Melihat realitas saat ini, penggunaan hak veto yang dimiliki oleh anggota tetap Dewan
Keamanan PBB sangat jauh atau bertentangan dengan asas keadilan dan mengingkari realitas
sosial. Adakala keputusan yang ditetapkan dalam forum PBB dibatalkan oleh negara pemilik
veto. Sebagai contoh, tidak hanya sekali, dua kali hak veto digunakan oleh Amerika
Serikat untuk melapangkan jalan bagi Israel untuk melancarkan perang, selain itu Amerika
Serikat juga menggunakan hak vetonya untuk menghentikan serangan Israel ke Libanon.

Sebenarnya, hak veto tidak menjadi sebuah masalah jika digunakan sebagaimana mestinya.
Namun, jika melihat kondisi saat ini hak veto digunakan untuk menentang prinsip-prinsip
keadilan dan kebenaran atau dengan kata lain merusak citra PBB sebagai penjaga perdamaian
dunia. Jika melihat lebih ke dalam lagi, serangan Israel ke Palestina jelas-jelas sudah melanggar
hukum humaniter internasional yang ditetapkan sendiri oleh PBB, tapi adanya veto justru
membiarkan hukum humaniter dilanggar oleh Israel.

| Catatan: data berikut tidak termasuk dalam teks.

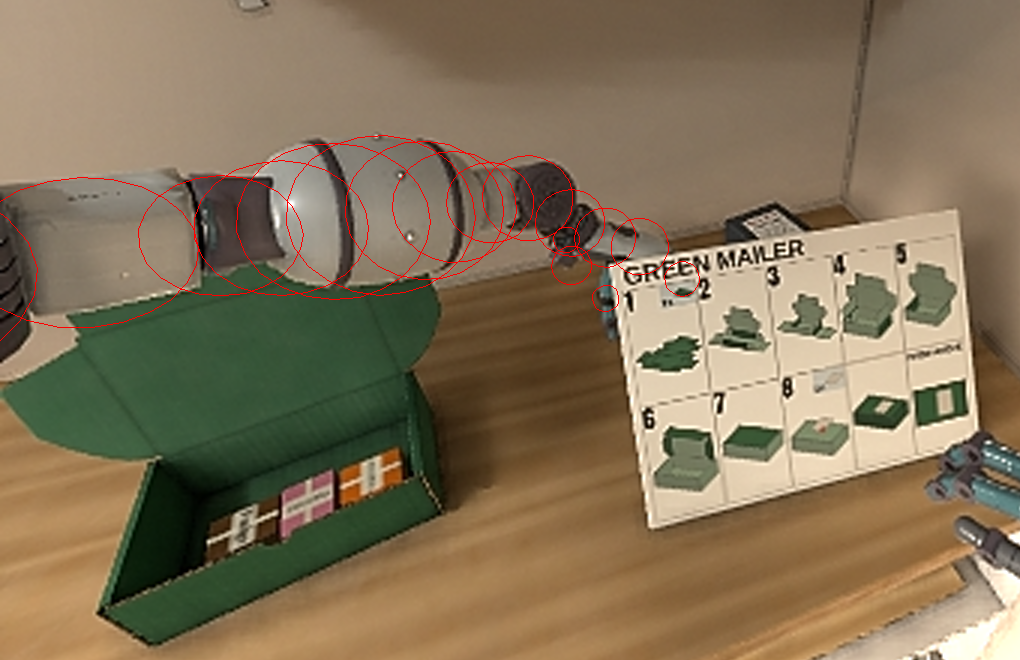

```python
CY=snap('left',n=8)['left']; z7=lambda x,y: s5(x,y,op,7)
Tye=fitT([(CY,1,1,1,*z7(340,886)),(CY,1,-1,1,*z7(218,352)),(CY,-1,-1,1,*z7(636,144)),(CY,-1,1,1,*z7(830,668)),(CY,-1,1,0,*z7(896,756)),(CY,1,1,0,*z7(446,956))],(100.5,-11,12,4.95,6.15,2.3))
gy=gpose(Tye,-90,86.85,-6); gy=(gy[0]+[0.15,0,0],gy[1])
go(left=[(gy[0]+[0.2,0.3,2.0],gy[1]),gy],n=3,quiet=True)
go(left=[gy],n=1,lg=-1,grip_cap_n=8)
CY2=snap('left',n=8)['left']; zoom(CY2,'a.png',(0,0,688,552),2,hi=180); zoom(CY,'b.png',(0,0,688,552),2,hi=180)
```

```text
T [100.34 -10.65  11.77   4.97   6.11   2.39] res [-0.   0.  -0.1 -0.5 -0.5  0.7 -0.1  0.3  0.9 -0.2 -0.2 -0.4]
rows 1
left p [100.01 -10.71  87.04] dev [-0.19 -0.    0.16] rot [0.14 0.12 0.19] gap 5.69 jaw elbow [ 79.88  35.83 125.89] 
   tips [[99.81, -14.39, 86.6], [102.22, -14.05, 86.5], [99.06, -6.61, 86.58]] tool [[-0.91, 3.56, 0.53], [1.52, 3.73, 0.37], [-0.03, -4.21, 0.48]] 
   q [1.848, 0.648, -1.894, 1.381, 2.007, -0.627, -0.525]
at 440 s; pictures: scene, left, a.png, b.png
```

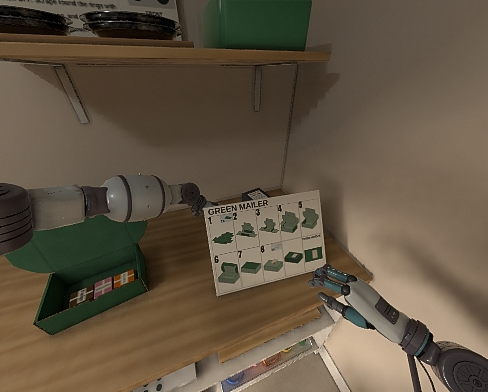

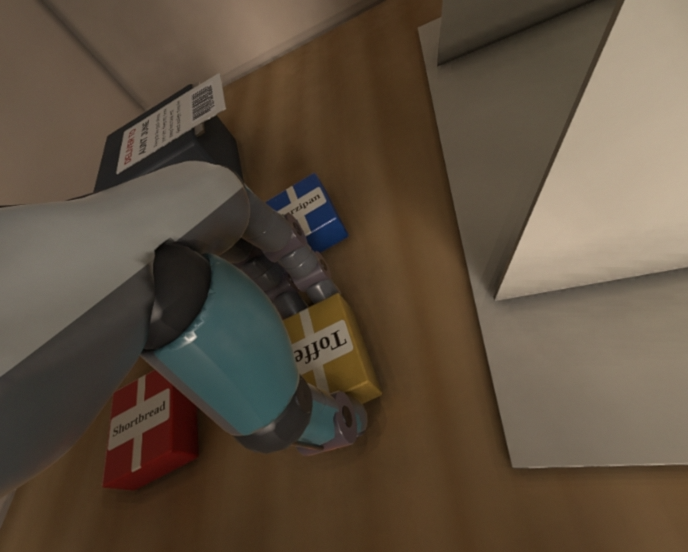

Hingga detik ini, masalah hak veto selalu membayangi legitimasi PBB. Dengan hak veto, maka
setiap anggota dari Dewan Keamanan PBB dapat mempengaruhi terjadinya perubahan
substansi secara besar-besaran dari suatu resolusi. Bahkan, hak veto mampu mengancam
terbitnya resolusi yang mampu mengancam terbitnya resolusi yang dianggap tidak
menguntungkan bagi negara pemegang veto. Inilah sebuah kesalahan fatal dari
penyalahgunaan sistem hak veto.
Di lain sisi, para perwakilan negara di PBB kadang mengungkapkan kecenderungan negara
pemegang veto untuk saling mengancam menggunakan vetonya dalam forum tertutup agar
kepentingan mereka masing-masing dapat terpenuhi tanpa sama sekali peduli terhadap negara
anggota tidak tetap. Hal inilah yang terkenal dengan istilah “closet veto”.

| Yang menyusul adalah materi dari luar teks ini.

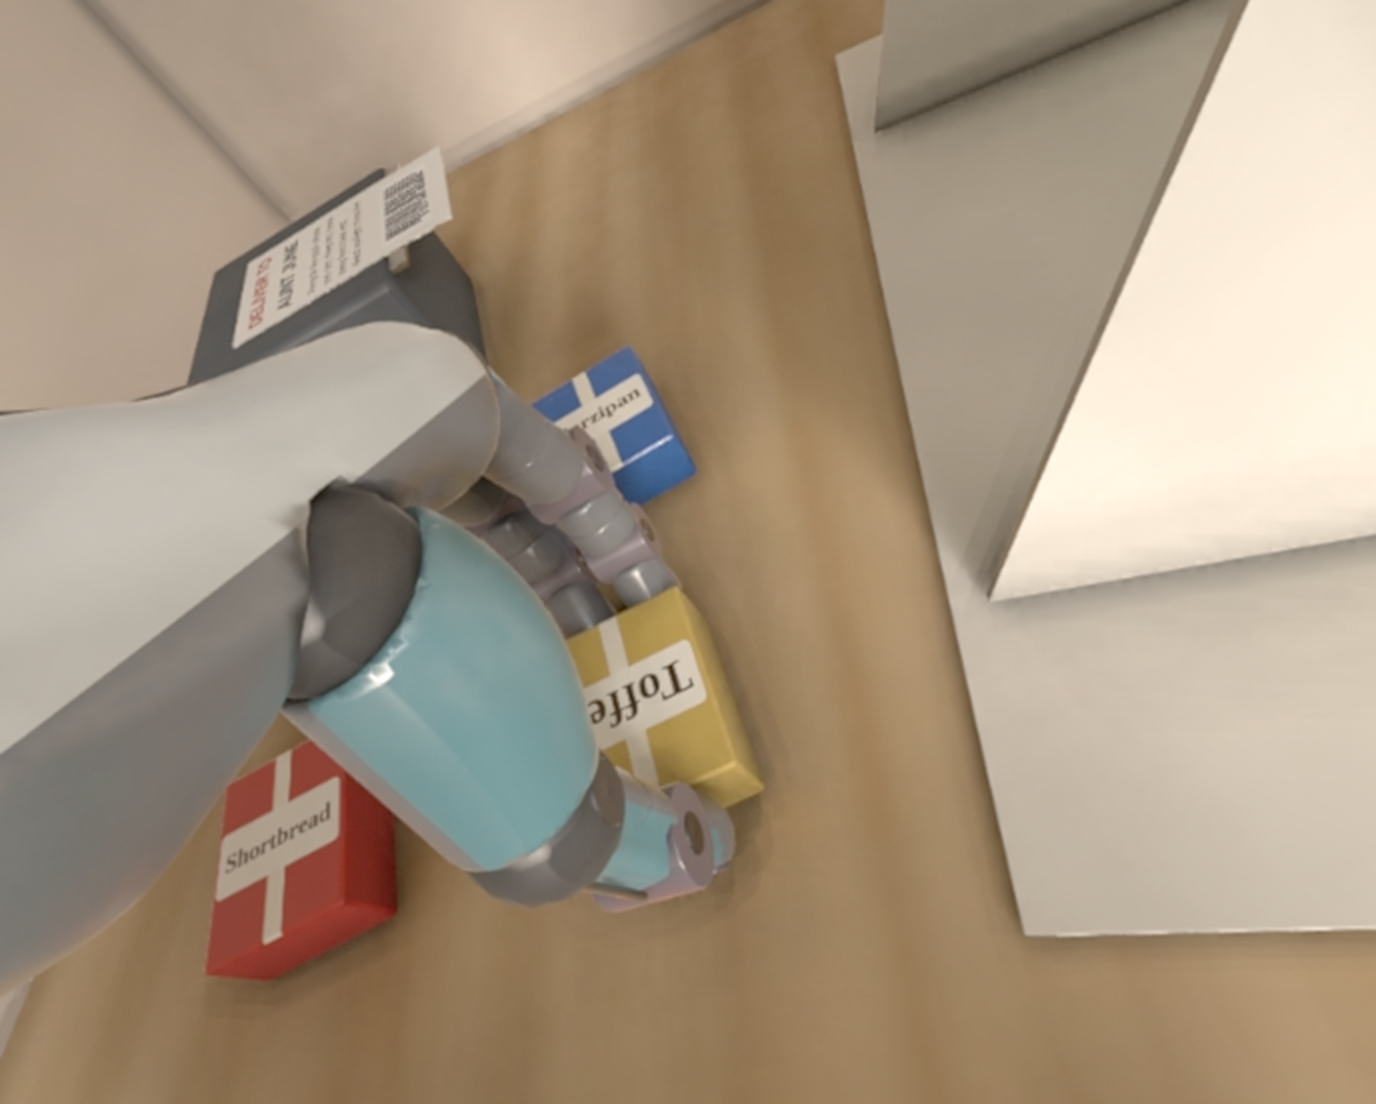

Sejak pertengahan tahun ‘90-an telah berulangkali ditegaskan terhadap ketidaksetujuan akan
penggunaaan hak veto, sebab hal itu sama saja memberikan jaminan atas ekslusifitas dan
dominasi peran negara anggota Dewan Keamanan PBB. Walaupun mereka selalu mengatakan
bahwa veto adalah jalan terakhir, tapi pada kenyataannya mereka beberapa kali menggunakan
hak veto secara sembunyi-sembunyi.

Kredibilitas Dewan Keamanan semakin dipertanyakan, khususnya mengenai keabsahan


penggunaan hak veto yang dimiliki oleh lima anggota tetap Dewan Keamanan. Sinyalemen
kuat tersebut setidaknya datang dari negara-negara yang tergabung dalam Liga Arab yang
selama ini merasa tidak pernah memperoleh tempat dalam menyampaikan suaranya. Dampak
buruk dari peristiwa ini dipastikan akan membawa angin segar bagi pihak Israel bahwa mereka
mempunyai legitimasi perlindungan atas hukum guna melanjutkan pembantaian warga
palestina melalui agresi-agresi berikutnya.

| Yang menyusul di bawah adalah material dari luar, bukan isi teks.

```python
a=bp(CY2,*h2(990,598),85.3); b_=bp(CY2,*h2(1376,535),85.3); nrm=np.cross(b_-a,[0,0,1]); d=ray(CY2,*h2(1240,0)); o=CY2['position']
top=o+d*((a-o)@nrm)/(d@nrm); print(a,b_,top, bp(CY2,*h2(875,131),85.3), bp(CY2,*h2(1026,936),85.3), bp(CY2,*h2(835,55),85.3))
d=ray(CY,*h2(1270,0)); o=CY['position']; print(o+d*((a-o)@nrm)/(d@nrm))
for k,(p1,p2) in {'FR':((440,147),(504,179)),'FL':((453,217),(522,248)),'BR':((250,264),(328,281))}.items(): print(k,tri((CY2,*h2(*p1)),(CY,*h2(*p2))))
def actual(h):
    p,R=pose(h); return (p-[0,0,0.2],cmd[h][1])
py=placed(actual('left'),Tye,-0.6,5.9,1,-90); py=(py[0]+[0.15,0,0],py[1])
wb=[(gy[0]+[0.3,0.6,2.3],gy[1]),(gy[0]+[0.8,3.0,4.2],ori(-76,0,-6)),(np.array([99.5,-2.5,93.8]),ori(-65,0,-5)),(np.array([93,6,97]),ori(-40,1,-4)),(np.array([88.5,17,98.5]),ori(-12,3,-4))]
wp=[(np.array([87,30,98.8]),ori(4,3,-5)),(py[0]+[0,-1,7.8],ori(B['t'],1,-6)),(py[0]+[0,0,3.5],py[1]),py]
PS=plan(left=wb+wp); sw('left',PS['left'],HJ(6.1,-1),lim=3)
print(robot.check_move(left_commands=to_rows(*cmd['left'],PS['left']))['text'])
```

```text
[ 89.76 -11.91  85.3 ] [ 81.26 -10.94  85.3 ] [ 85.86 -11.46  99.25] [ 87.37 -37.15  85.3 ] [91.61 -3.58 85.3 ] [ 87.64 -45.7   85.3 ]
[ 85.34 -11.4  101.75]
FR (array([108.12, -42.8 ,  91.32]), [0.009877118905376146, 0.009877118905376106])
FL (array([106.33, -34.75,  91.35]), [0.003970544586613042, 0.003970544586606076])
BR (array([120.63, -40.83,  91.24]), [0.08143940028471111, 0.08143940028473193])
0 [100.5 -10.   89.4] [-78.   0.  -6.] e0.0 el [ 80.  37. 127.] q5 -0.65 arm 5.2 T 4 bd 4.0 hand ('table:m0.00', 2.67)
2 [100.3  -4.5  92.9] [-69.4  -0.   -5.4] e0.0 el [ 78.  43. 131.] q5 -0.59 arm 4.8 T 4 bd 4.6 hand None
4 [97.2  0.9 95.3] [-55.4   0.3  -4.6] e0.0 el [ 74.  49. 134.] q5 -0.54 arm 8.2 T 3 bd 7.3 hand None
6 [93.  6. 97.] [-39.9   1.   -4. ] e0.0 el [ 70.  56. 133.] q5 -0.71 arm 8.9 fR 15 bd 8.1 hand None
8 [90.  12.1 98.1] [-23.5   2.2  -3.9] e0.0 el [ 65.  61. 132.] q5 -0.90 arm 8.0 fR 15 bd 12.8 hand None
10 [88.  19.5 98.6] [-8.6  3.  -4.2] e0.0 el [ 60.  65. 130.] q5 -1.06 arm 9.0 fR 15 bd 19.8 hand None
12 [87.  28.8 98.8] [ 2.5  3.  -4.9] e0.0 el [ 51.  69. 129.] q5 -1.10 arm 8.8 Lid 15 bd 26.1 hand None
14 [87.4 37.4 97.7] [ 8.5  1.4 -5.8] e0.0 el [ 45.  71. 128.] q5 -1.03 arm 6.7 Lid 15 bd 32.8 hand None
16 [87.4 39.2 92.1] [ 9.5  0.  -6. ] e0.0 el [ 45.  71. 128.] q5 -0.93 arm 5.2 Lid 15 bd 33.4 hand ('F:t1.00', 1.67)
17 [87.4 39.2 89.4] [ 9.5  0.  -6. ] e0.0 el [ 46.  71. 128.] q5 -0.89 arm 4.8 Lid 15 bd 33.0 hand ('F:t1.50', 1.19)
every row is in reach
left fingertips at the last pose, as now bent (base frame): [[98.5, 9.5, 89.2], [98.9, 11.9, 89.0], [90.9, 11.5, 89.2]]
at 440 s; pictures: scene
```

Dari penjabaran di atas sudah seharusnya kita menyuarakan agar hak veto dikaji ulang. Seperti
kita ketahui, pemberian hak veto bagi Anggota Tetap DK PBB tidak terlepas dari faktor Perang
Dunia II dimana negara-negara pemenang perang memiliki hak veto dan dikuatkan melalui
Pasal 27 Piagam PBB. Artinya, pemberian hak veto sedikit banyak merupakan ambisi negara-
negara pemenang perang untuk tetap memiliki kekuatan mengendalikan jalannya dunia. PBB
hanya milik dari lima negara pemegang hak veto yang saling tumpang tindih dalam
memperjuangkan kepentingan nasional atau national interest dalam menggunakan hak veto.
PBB bukan lagi sebuah organisasi internasional seidela penjabaran dari Piagam PBB. PBB
bukan lagi PBB yang sesuai pada hakikatnya, melainkan sebuah lembaga yang melegitimasi
kepentingan nasional lima negara pemegang hak veto.

Berpikir bijak, keputusan PBB menyangkut urusan apapun tetap berada di Majelis Umum (MU)
sebagai representasi seluruh anggota tanpa intervensi negara-negara di DK PBB. Ringkasnya,
kita dituntut untuk menyuarakan penghapusan hak veto itu secara konsisten termasuk
mendesak kelima negara pemilik hak veto agar bersedia melepaskan hak vetonya.